Due: December 10, 2018

Prof Michael Mandel [email protected]

Introduction

For this assignment, you will be interacting with a set of text documents extracted from HTML pages using the Whoosh search engine in Python. The HTML pages are the pages that the Google Cloud Vision API identified as containing the images that we have been working with.

I have provided starter code in Python and because you will be using Whoosh, you must complete the assignment in Python. You will submit your code, the output of your queries, and a brief report describing your approach.

Install and setup Whoosh

Use pip to install the whoosh package:

pip install Whoosh

The following code should run from the commandline and print "Worked!" without generating any errors. If it doesn't, then you have a problem with your python configuration or the installation of the Whoosh package.

python -c 'import whoosh; print("Worked!")'

Introduction to the data (derived from data for homeworks 1, 2, and 3)

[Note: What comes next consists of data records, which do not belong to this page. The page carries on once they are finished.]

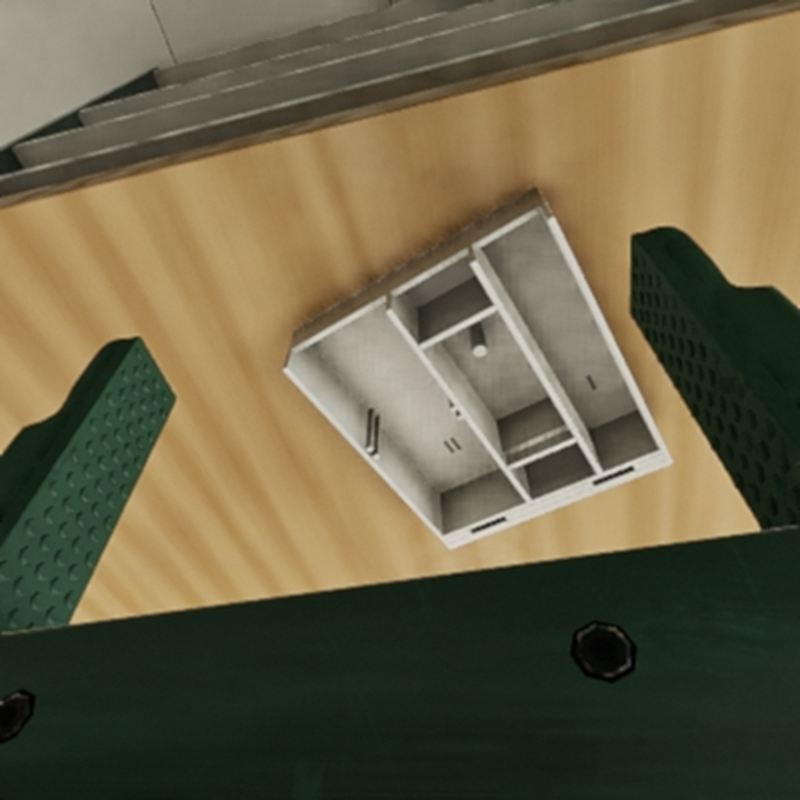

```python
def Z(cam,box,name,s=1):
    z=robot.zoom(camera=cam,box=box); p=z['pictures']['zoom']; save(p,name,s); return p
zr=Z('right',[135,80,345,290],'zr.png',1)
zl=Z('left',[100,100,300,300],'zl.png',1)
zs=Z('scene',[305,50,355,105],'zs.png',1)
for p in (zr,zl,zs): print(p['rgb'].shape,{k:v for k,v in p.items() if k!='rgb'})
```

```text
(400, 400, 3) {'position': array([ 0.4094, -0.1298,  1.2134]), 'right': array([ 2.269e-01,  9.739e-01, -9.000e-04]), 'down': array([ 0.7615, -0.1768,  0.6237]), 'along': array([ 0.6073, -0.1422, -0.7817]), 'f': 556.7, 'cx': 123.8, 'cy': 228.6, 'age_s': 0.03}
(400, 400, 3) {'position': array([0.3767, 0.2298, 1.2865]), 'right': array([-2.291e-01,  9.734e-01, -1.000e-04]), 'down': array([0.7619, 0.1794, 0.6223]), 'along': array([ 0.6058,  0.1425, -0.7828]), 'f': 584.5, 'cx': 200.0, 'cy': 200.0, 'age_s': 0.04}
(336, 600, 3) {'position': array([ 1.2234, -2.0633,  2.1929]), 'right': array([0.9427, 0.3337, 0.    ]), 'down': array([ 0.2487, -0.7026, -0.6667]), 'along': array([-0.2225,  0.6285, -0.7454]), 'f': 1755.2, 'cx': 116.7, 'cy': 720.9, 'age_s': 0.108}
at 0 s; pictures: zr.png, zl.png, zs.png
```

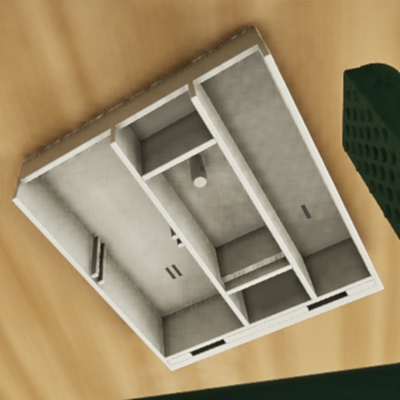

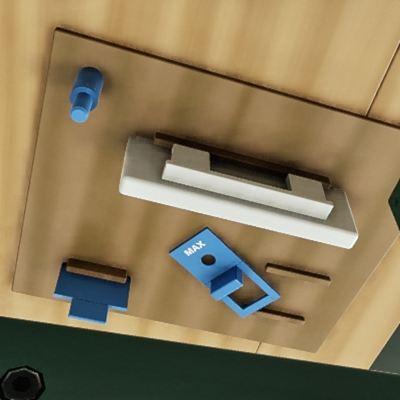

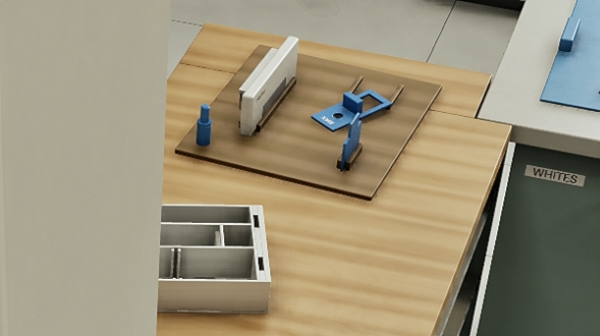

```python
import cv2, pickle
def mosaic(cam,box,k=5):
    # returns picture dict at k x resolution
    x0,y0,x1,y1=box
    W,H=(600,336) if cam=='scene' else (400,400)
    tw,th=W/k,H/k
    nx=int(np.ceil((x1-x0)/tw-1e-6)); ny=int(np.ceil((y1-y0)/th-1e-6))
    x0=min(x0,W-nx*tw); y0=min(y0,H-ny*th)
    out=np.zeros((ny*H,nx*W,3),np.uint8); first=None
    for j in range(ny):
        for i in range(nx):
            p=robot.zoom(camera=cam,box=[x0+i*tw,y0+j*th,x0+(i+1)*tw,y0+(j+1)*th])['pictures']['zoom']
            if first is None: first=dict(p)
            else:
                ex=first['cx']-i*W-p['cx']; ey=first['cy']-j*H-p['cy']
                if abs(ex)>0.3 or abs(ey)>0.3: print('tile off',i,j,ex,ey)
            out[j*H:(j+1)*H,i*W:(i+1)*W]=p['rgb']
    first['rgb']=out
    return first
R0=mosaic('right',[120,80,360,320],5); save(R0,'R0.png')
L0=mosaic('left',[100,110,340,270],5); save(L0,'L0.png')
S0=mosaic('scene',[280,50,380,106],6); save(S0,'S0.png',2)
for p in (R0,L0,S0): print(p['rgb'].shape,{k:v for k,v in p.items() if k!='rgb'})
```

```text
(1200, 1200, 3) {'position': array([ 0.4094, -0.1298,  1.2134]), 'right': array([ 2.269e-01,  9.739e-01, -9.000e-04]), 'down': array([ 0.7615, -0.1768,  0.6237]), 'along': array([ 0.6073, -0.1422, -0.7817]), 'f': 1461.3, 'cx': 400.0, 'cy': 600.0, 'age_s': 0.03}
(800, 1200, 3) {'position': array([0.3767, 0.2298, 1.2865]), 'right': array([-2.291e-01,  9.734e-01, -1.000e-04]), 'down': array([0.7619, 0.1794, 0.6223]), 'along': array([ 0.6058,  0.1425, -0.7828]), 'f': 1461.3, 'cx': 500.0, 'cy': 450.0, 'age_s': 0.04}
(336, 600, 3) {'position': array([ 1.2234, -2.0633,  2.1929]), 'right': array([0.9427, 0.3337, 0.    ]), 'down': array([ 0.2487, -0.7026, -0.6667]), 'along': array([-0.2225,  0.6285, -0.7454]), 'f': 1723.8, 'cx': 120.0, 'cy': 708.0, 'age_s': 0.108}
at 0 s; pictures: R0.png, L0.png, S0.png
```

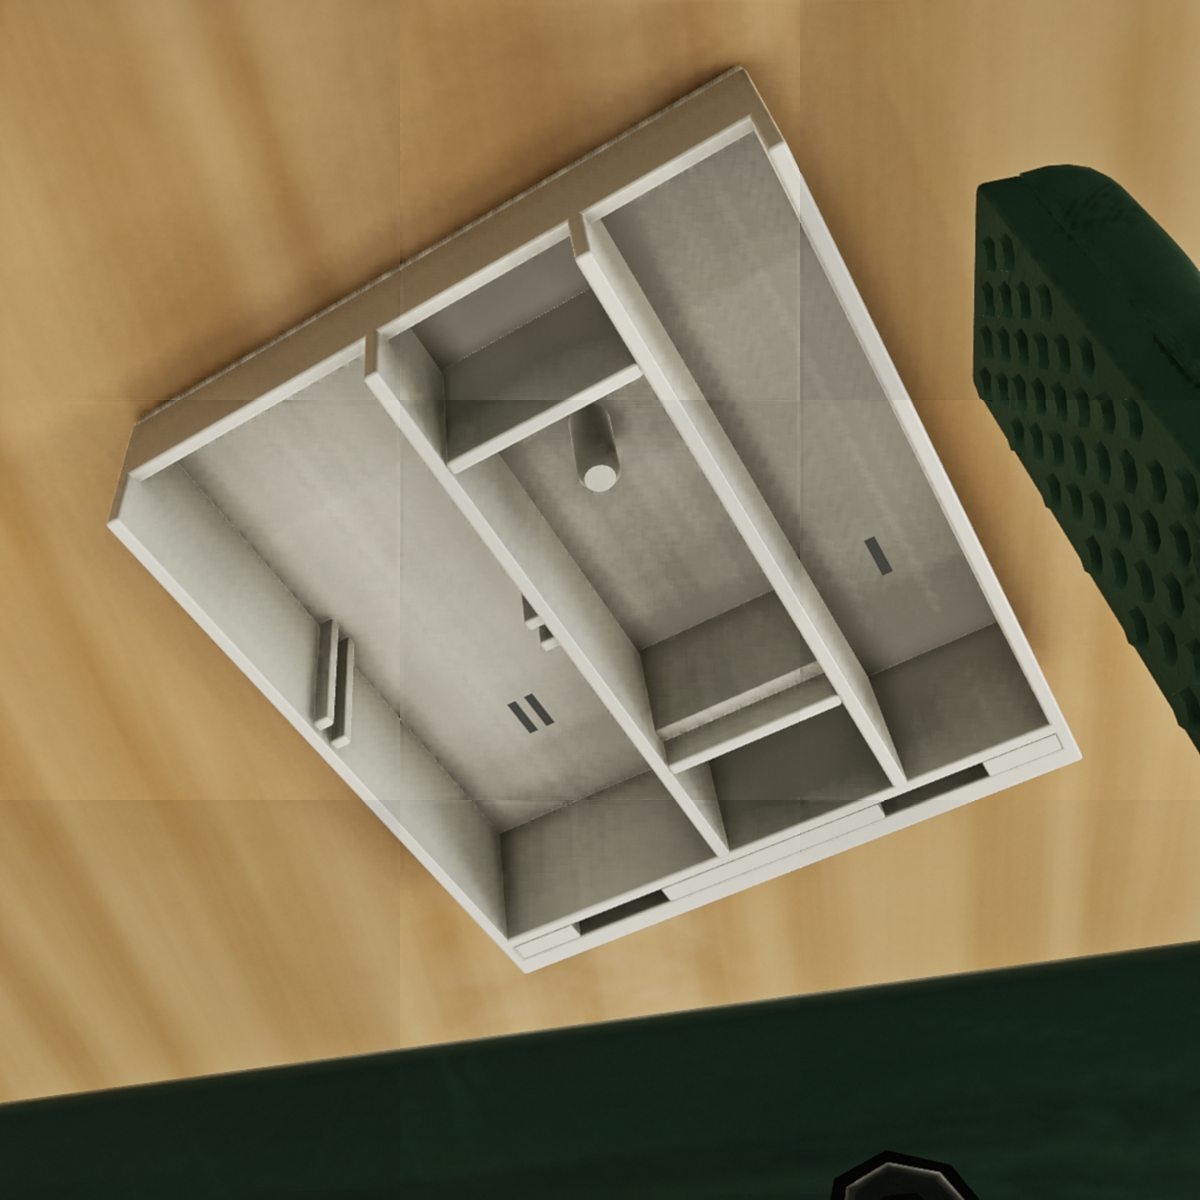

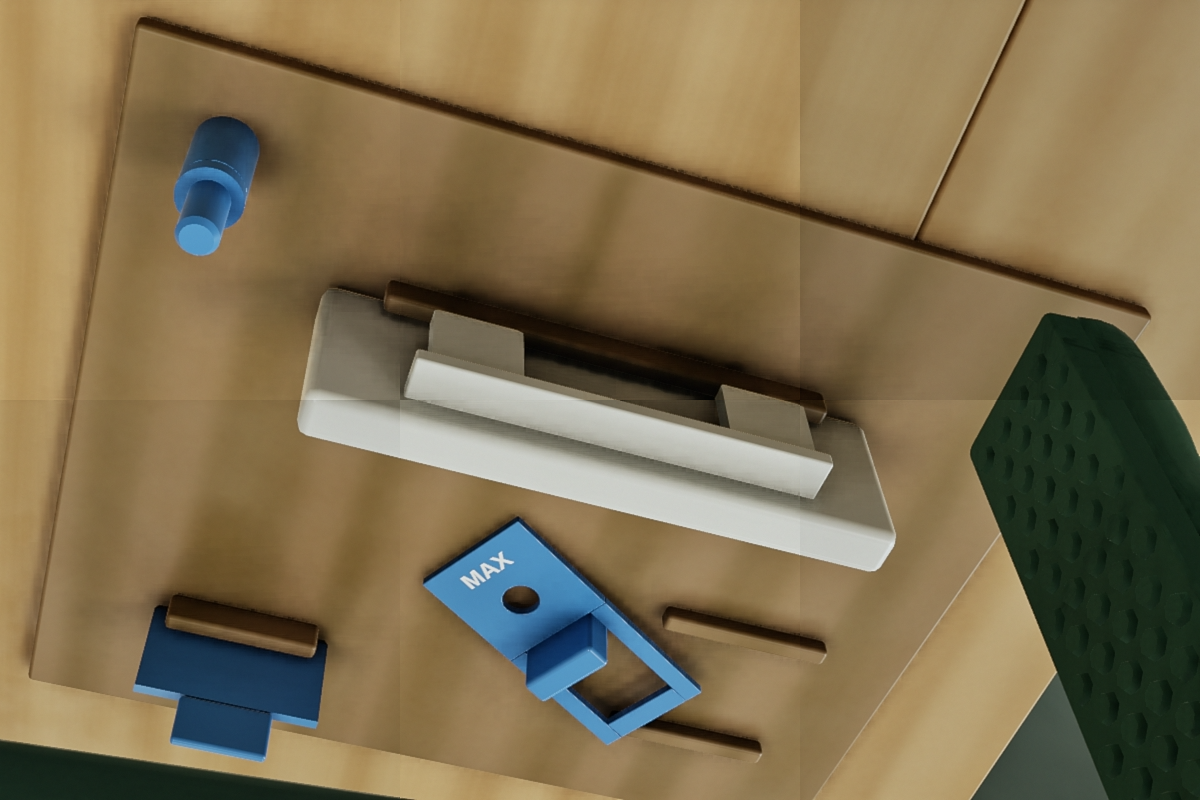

The data is derived from the data from homeworks 1, 2, and 3. It is provided in this repository in the data/ directory. You will be working with the data in data/pageText/ which is purely textual data. It is derived from the HTML pages in data/pages/ which is only provided for your reference.

Introduction to starter code

All of the python code is contained in the file runWhoosh.py. If you have all of the necessary dependencies installed, you should be able to run the script as it is to populate the search engine and perform a basic search.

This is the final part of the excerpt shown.